It might be worthwhile to examine in which states they want to live, and on what ideals these nations are built. As you said, the US is built around ideas, not bloodlines or geography.
A US citizens who decides to emigrate to the Taliban, Belarus, North Korea, Saudi Arabia is arguably betraying the ideals on which the US is built. By contrast, emigrating to Canada or Germany involves no betrayal of fundamental American values in my opinion.
Anyone loyal to the good ideals of the US can by necessity only be loyal to the US as it exists in reality if the US does a good job of upholding these ideals. If she feels that another state does a better job of upholding these ideals, the natural response is to move. Obviously what precisely are the good ideals of the US is debatable as much as the present state of affairs.
By contrast, there are many 'patriots' on the right who seem to worship the trappings of the US more than the ideals. Who did not get turned off from the stars and stripes when W tortured suspects in gitmo under that very flag.

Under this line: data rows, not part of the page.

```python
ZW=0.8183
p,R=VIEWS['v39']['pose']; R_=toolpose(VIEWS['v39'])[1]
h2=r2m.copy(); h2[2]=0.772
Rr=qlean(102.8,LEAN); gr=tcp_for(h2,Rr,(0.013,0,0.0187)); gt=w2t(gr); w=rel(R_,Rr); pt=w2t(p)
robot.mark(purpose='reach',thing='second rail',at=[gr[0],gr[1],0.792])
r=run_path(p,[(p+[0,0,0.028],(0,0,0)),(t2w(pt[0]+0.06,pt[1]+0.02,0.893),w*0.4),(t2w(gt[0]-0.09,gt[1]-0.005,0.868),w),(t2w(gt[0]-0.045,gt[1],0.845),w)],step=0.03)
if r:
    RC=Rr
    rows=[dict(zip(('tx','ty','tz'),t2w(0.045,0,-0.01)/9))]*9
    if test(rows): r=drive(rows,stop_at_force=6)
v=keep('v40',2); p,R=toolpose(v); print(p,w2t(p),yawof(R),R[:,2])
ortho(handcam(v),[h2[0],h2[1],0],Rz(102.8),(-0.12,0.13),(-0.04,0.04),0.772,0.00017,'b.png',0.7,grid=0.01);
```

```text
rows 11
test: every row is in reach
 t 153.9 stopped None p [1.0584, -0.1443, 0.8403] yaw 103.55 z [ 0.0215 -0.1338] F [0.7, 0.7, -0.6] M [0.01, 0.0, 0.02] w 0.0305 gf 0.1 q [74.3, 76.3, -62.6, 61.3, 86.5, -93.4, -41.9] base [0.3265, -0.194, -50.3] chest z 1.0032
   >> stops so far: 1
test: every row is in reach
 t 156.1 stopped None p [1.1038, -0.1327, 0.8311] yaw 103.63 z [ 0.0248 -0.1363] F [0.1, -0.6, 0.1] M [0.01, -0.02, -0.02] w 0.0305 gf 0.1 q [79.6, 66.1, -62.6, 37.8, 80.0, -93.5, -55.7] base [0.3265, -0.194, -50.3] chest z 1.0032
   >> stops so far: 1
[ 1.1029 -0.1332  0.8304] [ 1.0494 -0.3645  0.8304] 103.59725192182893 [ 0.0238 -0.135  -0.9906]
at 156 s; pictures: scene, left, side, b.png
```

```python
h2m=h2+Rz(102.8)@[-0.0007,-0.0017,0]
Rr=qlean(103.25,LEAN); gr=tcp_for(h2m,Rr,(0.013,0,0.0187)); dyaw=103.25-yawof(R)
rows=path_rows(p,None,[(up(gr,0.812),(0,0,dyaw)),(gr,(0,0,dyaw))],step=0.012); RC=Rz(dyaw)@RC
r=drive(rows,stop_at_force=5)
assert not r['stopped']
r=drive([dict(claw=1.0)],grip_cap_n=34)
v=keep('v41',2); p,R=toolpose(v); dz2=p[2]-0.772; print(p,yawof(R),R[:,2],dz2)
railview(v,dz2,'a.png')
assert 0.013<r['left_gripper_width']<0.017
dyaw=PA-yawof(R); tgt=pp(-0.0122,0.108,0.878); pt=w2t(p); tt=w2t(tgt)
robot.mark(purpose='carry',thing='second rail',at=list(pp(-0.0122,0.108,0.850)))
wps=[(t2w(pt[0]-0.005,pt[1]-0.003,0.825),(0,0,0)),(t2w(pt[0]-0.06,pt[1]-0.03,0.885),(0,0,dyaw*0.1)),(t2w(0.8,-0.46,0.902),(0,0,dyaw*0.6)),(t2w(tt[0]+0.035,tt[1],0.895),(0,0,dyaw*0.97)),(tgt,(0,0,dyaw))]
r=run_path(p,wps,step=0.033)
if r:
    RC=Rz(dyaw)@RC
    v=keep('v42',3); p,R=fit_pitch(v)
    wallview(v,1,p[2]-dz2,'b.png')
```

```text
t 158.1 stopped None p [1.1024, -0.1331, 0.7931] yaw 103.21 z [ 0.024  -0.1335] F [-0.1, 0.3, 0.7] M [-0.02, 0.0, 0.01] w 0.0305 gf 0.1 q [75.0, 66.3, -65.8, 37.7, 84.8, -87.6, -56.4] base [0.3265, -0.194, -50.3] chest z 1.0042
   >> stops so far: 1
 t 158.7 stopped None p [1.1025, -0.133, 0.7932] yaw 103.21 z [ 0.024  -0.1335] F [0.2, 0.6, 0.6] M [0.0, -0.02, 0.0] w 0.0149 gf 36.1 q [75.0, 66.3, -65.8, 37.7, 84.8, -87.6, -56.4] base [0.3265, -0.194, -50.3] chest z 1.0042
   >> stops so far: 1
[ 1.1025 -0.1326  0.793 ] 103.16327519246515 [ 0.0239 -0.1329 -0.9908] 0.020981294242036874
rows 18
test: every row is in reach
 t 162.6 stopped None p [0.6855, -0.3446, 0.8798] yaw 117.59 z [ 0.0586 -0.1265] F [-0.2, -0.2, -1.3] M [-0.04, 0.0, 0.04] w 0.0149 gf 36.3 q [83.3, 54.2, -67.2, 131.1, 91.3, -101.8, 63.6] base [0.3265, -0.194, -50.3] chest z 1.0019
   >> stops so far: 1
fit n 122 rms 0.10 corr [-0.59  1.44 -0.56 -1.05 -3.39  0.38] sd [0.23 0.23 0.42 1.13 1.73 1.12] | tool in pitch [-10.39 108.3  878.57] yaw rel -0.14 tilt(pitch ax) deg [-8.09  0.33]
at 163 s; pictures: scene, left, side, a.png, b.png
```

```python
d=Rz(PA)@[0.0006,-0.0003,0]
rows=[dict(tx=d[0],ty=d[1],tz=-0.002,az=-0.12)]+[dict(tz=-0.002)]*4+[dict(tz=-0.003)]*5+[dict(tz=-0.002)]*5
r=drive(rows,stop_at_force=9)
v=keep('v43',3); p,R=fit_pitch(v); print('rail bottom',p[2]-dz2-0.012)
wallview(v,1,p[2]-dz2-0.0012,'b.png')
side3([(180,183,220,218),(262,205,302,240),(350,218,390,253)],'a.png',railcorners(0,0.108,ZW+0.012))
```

And then you have the flag-wavers who prefer the Confederate flag, who basically signal that the founding principle which they liked most about the US is the exploitation of non-citizens. I will take any draft-dodger who decided that fighting in Vietnam is not compatible with his understanding of the ideals on which the US was founded over them any day of the week.
Likewise, DSA candidates should all be convicted of treason.
"Men did not love Rome because she was great; Rome was great because men loved her."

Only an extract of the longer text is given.